Aprendi a engolir o choro enquanto enfio a 4ª fatia de pizza na boca. Não é assim que se cala? Aprendi a “não ser passional demais” misturando cerveja com tarja preta e curtindo o efeito. Aprendi a lidar com a solidão comprando Farinha Láctea, chocolate e pão de queijo no mercado que fica em frente a minha casa. E comendo tudo em menos de 1 hora.

Aprendi a me punir por ser demais. Aprendi a me confortar depois de permitir mais uma relação abusiva, mais um parceiro sexual medíocre(que eu nem queria tanto assim), mais uma pessoa que entra na minha casa, faz bagunça e vai embora. Aprendi a estourar cartão de crédito e cheque especial acreditando que mais um livro, mais um disco, mais um caderno, vão me deixar feliz. A compulsão navega entre áreas: comida, compra, bebida e sexo. E nesses últimos meses eu conheci muito bem todas elas.

Mas cheguei no famoso fundo do poço. Quer dizer, lá estive até agora. Com a bochecha no chão úmido e pegajoso do poço. Olhando pra parede escura e cheia de musgo, ensaiando levantar. Mas percebi que não dá pra construir uma escada feita de comida, sexo mal-feito, relações transtornadas e livros. Quer dizer, com livros, até que dá.

A escada que vai me tirar desse lugar é falar. É me conectar com quem está nesse caminho.
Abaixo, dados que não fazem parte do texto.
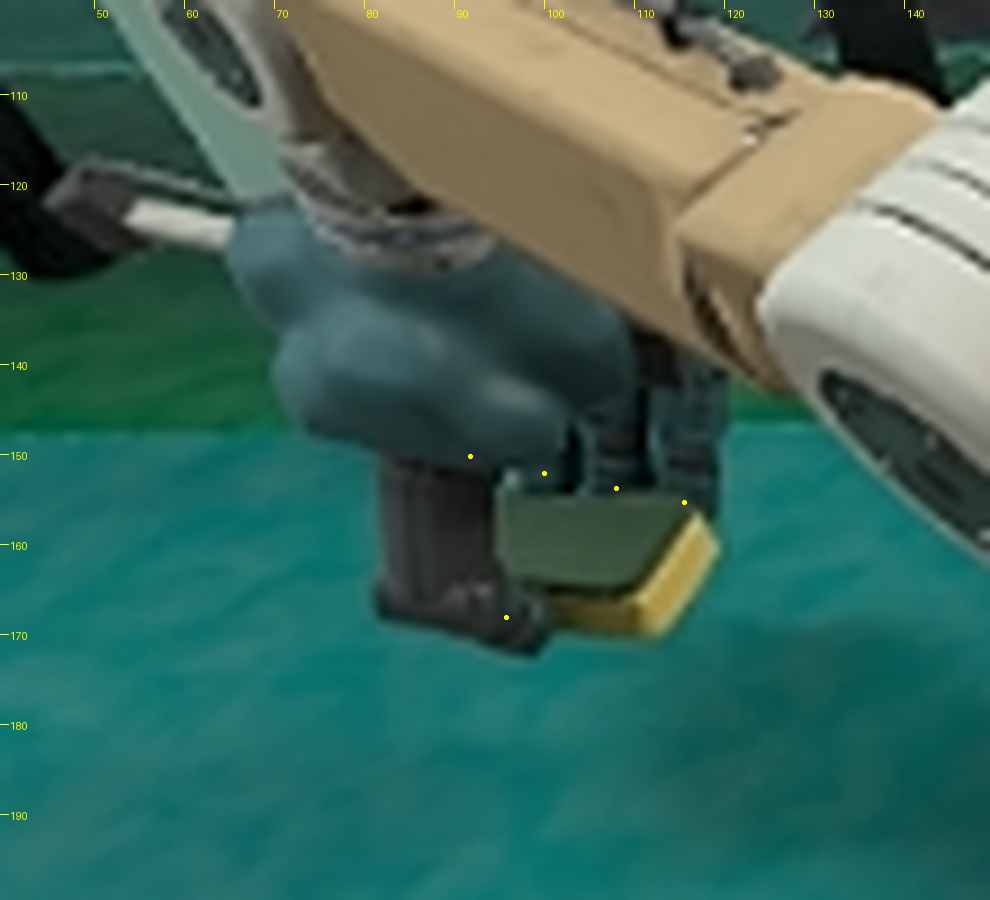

É BERRAR. Escrever, falar, correr, abraçar, andar, ouvir. A cura está na ação. No movimento. Tirar da cabeça e trazer pra fora. Parir a sombra que me persegue, a culpa de ser quem eu sou, o medo da rejeição, do abandono, da solidão.
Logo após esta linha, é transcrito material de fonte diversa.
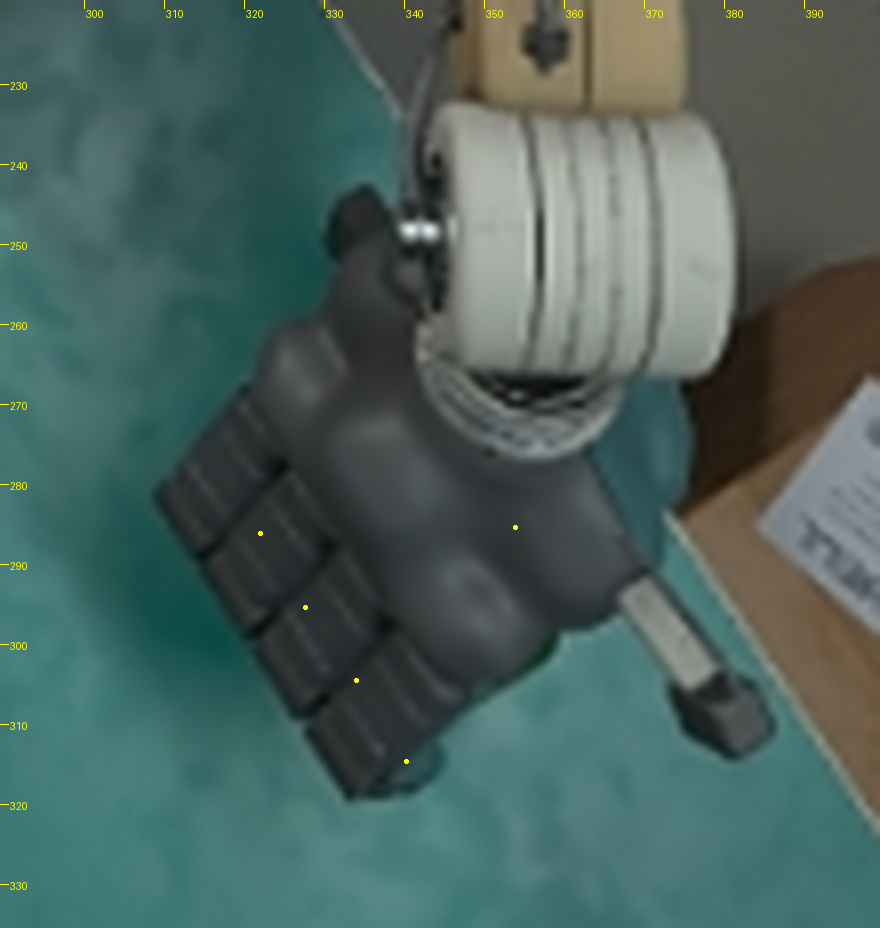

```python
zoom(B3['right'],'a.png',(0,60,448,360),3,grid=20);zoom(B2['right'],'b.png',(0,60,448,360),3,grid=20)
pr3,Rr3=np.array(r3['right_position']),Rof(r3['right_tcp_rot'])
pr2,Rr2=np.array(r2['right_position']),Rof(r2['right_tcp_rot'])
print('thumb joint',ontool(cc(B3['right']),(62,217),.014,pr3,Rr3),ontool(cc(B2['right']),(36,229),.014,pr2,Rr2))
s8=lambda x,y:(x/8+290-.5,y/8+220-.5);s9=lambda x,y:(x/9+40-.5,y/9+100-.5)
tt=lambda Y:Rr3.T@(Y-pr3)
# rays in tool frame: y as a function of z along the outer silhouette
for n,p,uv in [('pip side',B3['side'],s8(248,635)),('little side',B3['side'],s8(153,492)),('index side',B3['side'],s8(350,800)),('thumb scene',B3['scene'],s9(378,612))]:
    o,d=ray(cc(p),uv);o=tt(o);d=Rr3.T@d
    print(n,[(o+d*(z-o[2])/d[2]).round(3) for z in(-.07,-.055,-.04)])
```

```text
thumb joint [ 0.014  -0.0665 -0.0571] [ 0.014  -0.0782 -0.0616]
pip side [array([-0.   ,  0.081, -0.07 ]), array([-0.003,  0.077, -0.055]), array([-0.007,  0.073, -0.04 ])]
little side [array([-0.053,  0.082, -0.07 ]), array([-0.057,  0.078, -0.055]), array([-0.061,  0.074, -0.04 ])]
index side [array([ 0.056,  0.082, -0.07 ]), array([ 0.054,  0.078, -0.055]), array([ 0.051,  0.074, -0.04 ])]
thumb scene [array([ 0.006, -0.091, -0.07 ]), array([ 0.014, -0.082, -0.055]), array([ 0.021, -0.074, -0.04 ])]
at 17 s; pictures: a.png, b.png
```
Se você chegou até aqui, muito obrigada. A conclusão não existe. Porque a vida é, continua sendo, é verbo em ação contínua. Sem narrativa do super herói, nem conto de superação: sou uma mulher de 31 anos, divorciada, atravessando a vida sem curtir a jornada. Escorpiana. Que gosta de morrer e renascer quantas vezes forem necessárias.

No meu mapa astral, deu que a minha missão de vida é ajudar pessoas de maneira inovadora. Espero que esse seja o primeiro passo.